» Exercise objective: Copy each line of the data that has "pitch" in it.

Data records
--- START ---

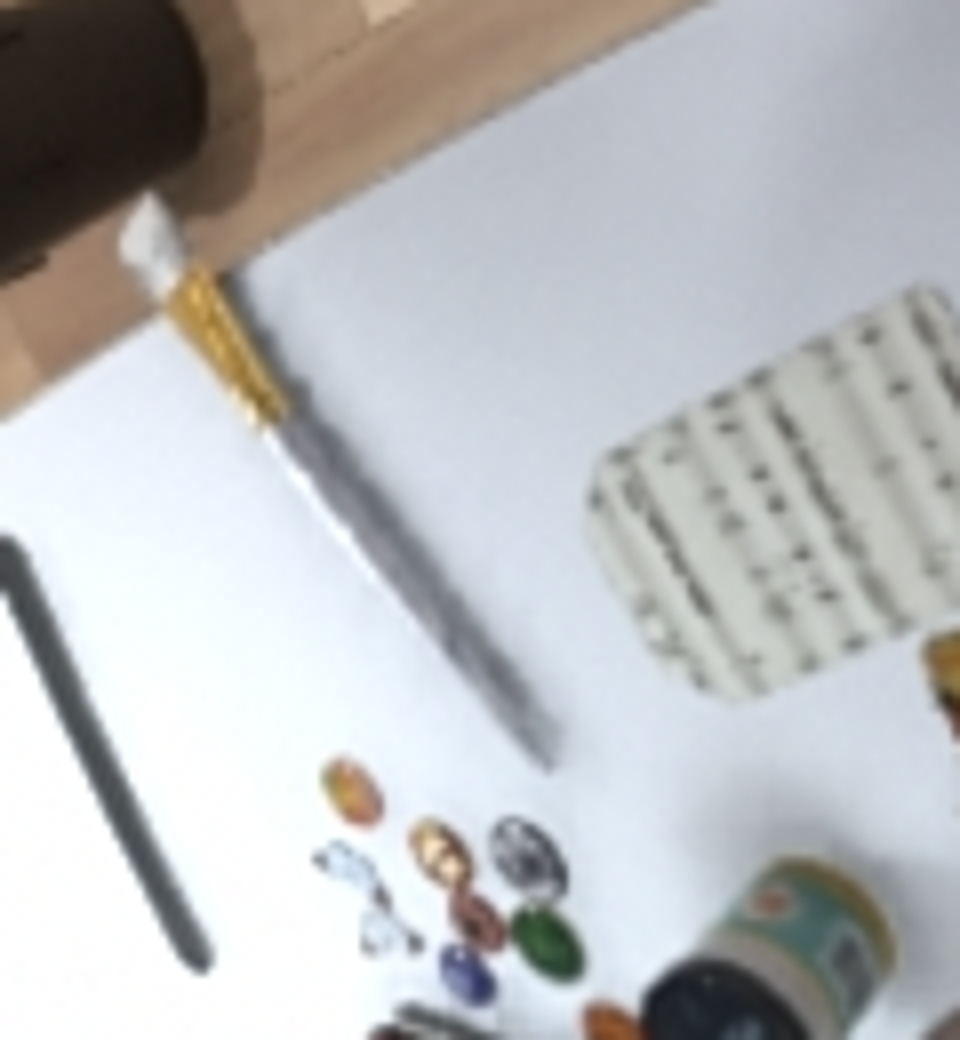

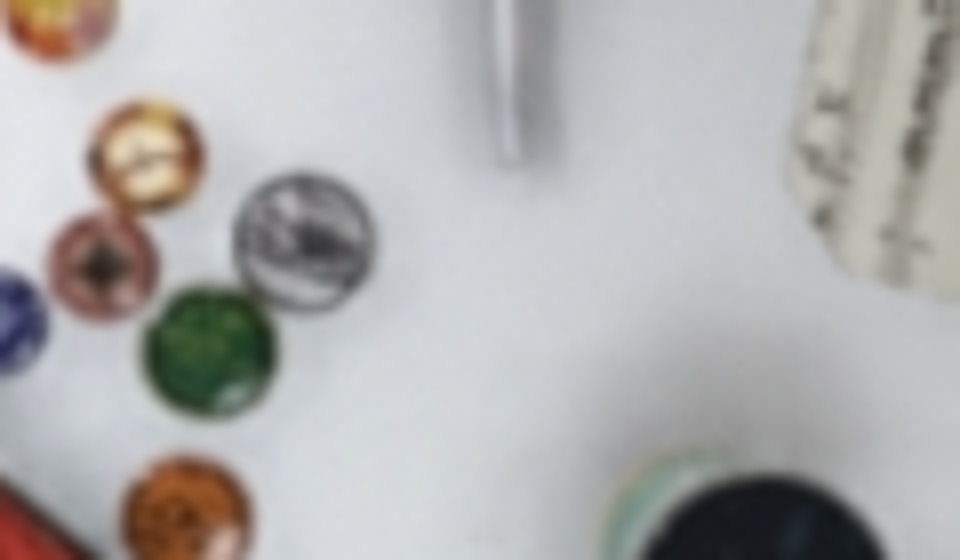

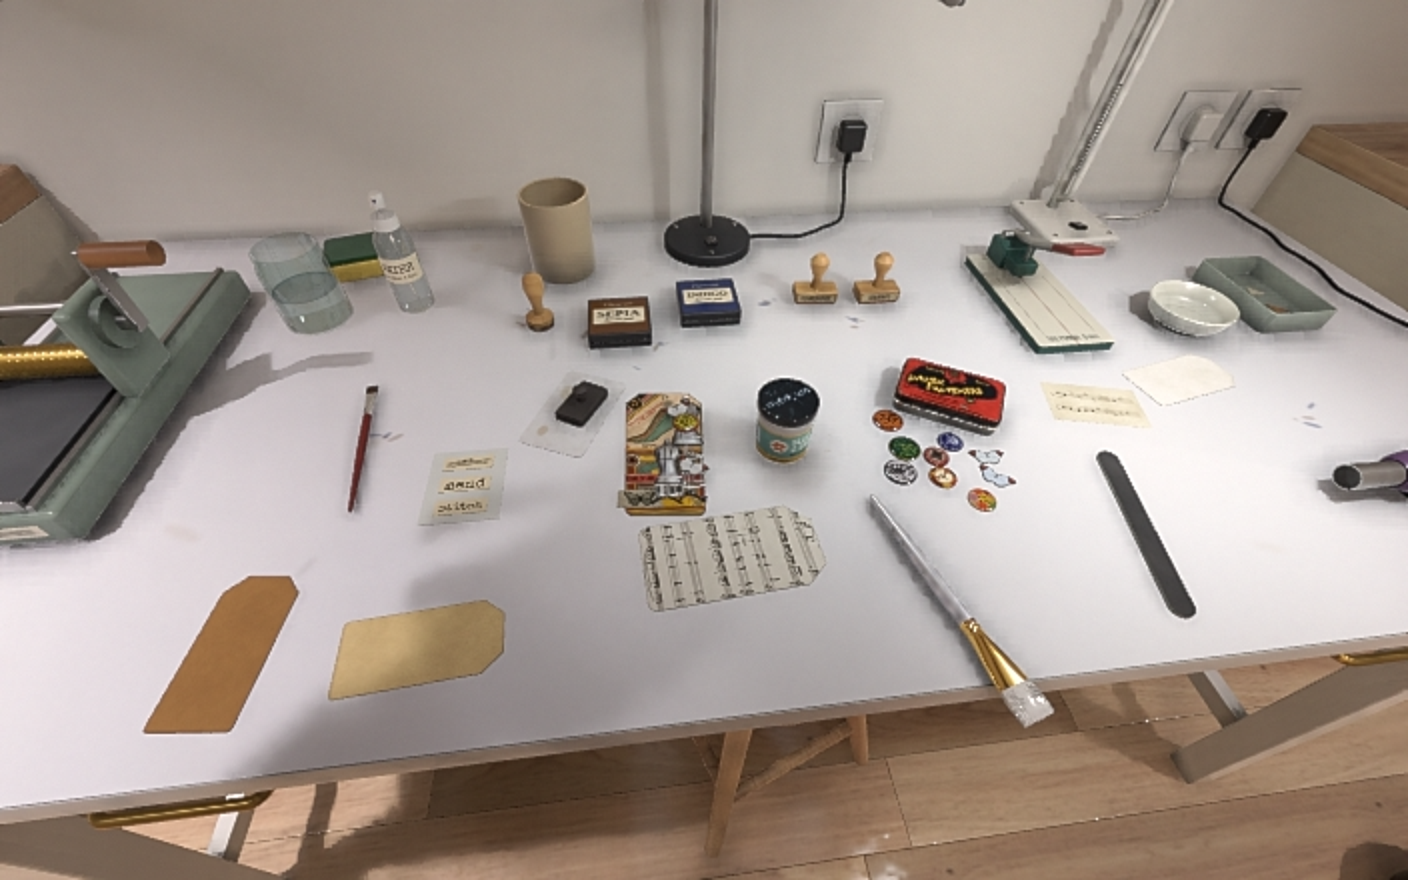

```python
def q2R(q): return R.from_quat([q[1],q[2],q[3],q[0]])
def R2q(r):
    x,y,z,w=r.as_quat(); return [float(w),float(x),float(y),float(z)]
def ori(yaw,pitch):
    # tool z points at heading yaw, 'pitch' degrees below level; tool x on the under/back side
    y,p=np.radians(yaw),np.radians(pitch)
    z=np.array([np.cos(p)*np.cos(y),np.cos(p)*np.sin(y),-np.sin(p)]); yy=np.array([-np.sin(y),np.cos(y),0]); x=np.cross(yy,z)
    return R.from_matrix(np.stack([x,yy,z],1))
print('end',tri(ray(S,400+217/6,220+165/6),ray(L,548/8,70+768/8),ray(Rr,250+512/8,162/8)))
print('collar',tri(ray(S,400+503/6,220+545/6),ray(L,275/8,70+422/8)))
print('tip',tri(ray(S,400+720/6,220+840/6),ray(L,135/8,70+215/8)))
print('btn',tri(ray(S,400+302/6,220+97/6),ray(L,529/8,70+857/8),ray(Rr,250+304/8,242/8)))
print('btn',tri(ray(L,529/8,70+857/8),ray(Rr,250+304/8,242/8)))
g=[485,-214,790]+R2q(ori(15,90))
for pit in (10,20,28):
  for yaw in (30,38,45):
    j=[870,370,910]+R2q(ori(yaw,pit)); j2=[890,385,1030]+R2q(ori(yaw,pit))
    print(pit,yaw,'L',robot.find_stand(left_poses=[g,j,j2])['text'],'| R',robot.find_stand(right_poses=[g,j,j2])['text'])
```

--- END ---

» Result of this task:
def ori(yaw,pitch):
    # tool z points at heading yaw, 'pitch' degrees below level; tool x on the under/back side
    y,p=np.radians(yaw),np.radians(pitch)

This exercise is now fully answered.